= 2026 New Mexico elections =

The 2026 New Mexico elections will be held in the state of New Mexico on November 3, 2026, alongside the nationwide midterm elections. Elections will be held for a U.S. Senate seat and governor as well as other statewide executive offices, all 3 of the state's U.S. House of Representatives seats, all seats in the New Mexico House of Representatives, and other judicial and local elections. Primary elections were held on June 2, 2026.

New Mexico is generally considered to be a Democratic state, but competitive elections are common. New Mexico has not voted for a Republican for President since 2004, when George W. Bush narrowly won the state. Republicans have not won a U.S. Senate seat in New Mexico since 2002. Democrats have had full control of the state's U.S. House of Representatives delegation since 2022. Democrats have held the governorship and all other statewide executive offices since 2019. Kamala Harris defeated Donald Trump by 6% in New Mexico in 2024.

== Background ==
The primary election marks the first time in New Mexico that decline to state voters are allowed to vote either for Democratic or Republican candidates during a primary.

== Federal ==
=== United States Senate ===

Incumbent Democratic U.S. senator Ben Ray Luján was first elected in 2020 with 51.7% of the vote. He is running for re-election to a second term in office.

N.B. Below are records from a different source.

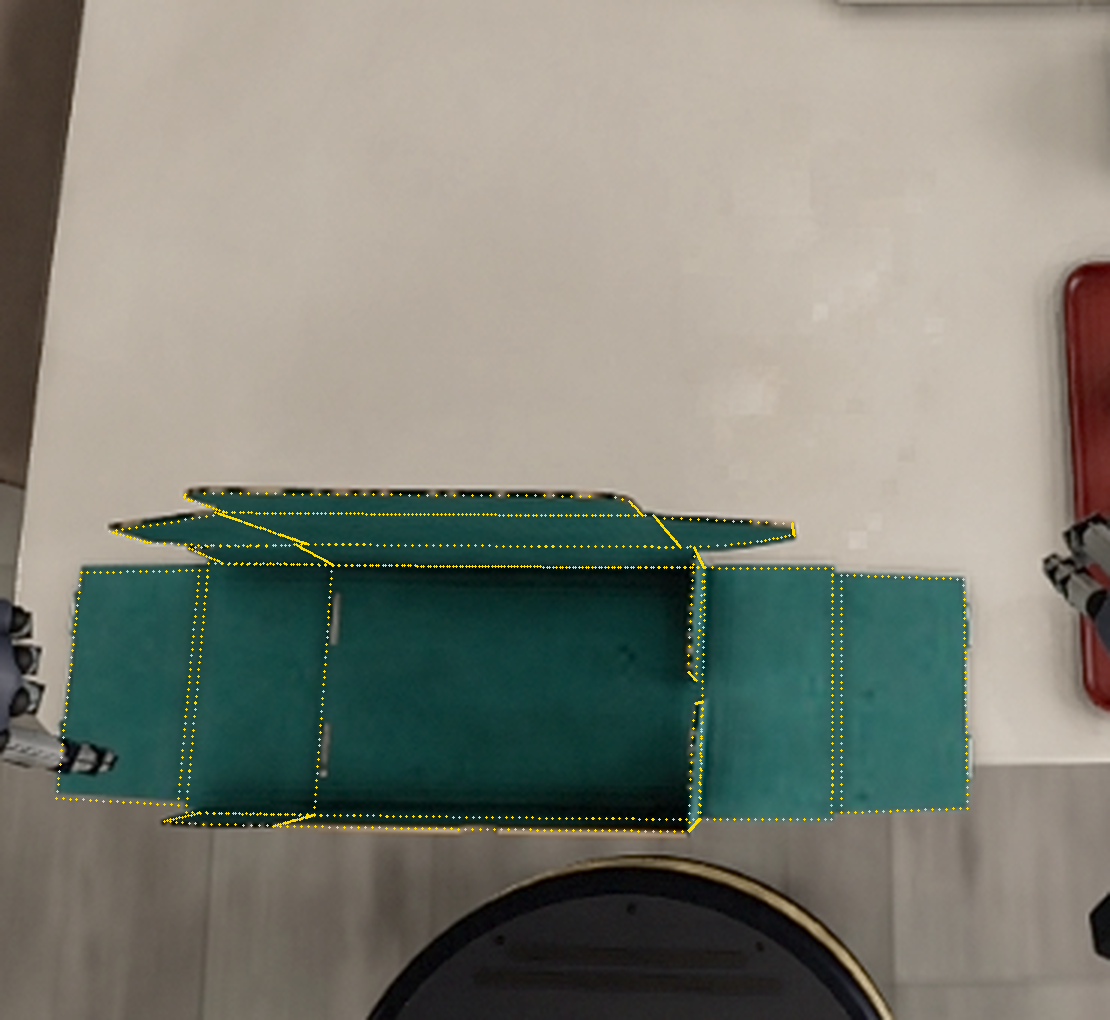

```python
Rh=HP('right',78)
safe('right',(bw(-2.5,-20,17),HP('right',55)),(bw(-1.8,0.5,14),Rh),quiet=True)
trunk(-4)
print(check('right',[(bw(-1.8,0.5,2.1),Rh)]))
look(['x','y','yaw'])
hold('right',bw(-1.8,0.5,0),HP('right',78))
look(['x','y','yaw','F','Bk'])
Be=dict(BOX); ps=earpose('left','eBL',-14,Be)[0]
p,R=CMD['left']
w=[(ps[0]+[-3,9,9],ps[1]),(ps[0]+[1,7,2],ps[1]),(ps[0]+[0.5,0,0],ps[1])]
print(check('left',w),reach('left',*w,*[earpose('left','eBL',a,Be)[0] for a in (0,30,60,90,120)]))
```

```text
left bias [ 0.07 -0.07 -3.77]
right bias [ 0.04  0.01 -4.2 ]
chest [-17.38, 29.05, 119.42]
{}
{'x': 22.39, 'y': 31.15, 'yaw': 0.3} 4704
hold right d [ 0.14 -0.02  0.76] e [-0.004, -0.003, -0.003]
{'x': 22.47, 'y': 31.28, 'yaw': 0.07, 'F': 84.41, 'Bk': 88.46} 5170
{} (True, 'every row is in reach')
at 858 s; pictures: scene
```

=== United States House of Representatives ===

All three of New Mexico's seats in the United States House of Representatives are up for election in 2026. Following the 2024 elections, Democrats control all three of New Mexico's seats in Congress.

== Executive ==
=== Governor ===

Incumbent Democratic governor Michelle Lujan Grisham is term-limited and ineligible to seek a third consecutive term per the New Mexico Constitution.

Former United States Secretary of the Interior and former U.S. representative Deb Haaland won the Democratic nomination, defeating Bernalillo County District Attorney Sam Bregman. Rio Rancho mayor Gregg Hull defeated state senator Steve Lanie to win the Republican nomination.

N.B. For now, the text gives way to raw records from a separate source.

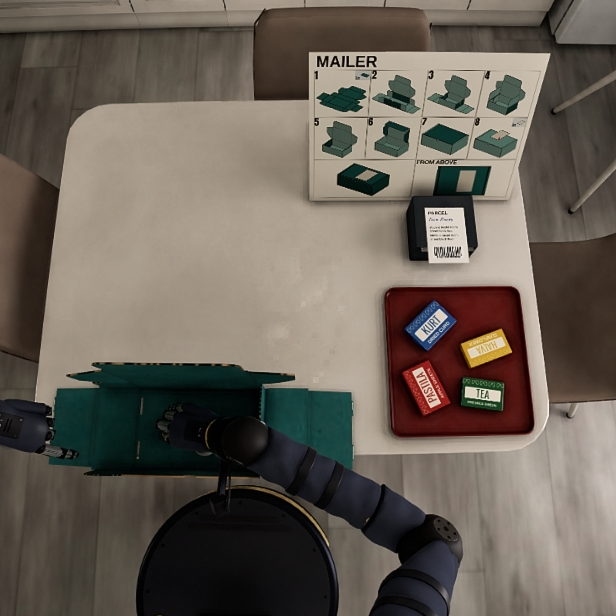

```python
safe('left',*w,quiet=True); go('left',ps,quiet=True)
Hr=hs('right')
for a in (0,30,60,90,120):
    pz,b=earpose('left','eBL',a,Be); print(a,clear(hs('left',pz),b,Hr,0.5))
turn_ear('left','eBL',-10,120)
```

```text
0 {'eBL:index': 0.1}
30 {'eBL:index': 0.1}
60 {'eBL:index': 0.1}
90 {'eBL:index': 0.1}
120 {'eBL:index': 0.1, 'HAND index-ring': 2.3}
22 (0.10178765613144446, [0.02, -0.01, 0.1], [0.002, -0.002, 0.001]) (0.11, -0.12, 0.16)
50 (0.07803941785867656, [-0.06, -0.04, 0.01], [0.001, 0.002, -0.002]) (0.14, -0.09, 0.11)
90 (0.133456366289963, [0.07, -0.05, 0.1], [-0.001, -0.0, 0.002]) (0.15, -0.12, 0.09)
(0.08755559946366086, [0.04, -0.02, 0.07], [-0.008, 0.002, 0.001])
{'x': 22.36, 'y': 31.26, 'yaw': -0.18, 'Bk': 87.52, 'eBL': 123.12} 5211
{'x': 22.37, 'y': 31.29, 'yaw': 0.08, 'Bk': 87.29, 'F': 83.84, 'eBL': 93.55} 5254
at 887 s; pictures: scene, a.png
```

Former Las Cruces mayor Ken Miyagishima entered the race as a Democrat, but became an independent candidate in February 2026 before he announced the suspension of his campaign and endorsed Hull.

=== Attorney General ===

Incumbent Democratic attorney general Raúl Torrez was first elected in 2022 with 55.3% of the vote. He is running for re-election to a second term in office.

=== Secretary of State ===

Incumbent Democratic secretary of state Maggie Toulouse Oliver is term-limited and ineligible to seek re-election to a second consecutive term. She is instead running for lieutenant governor.

Santa Fe County Clerk Katharine Clark, Doña Ana County Clerk Amanda López Askin, and former cabinet secretary Sonya Smith are running for the Democratic nomination.

=== Commissioner of Public Lands ===

Incumbent Democratic commissioner Stephanie Garcia Richard is term-limited and ineligible to seek re-election to a third consecutive term. Although she announced a run for lieutenant governor, she suspended her campaign in October 2025 due to family health issues.

State representative Matthew McQueen, former New Mexico Farm Service Agency director Jonas Moya, and U.S. Army Corps of Engineers specialist Juan Sanchez are running for the Democratic nomination. Chaves County Commission vice chairman Michael Perry is running for the Republican nomination.

=== Treasurer ===

Incumbent Democratic treasurer Laura Montoya was first elected in 2022 with 53.2% of the vote. She is running for re-election.

=== Auditor ===

Incumbent Democratic auditor Joseph Maestas was first elected in 2022 with 61.9% of the vote. He is running for re-election to a second term in office.

== State House of Representatives ==

All 70 seats in the New Mexico House of Representatives are up for election in 2026. State representatives in New Mexico serve two year terms.

Following the 2024 elections, Democrats hold 44 seats, and Republicans hold 26.

== Judicial elections ==
Two seats on the New Mexico Supreme Court, currently held by Shannon Bacon and David Thomson, are scheduled to have retention elections in 2026.

Two seats on the New Mexico Court of Appeals, currently held by J. Miles Hanisee and Kristopher Houghton, are also scheduled to have retention elections in 2026.

==Public Education Commission==

Five of ten seats on the New Mexico Public Education Commission will be up for election.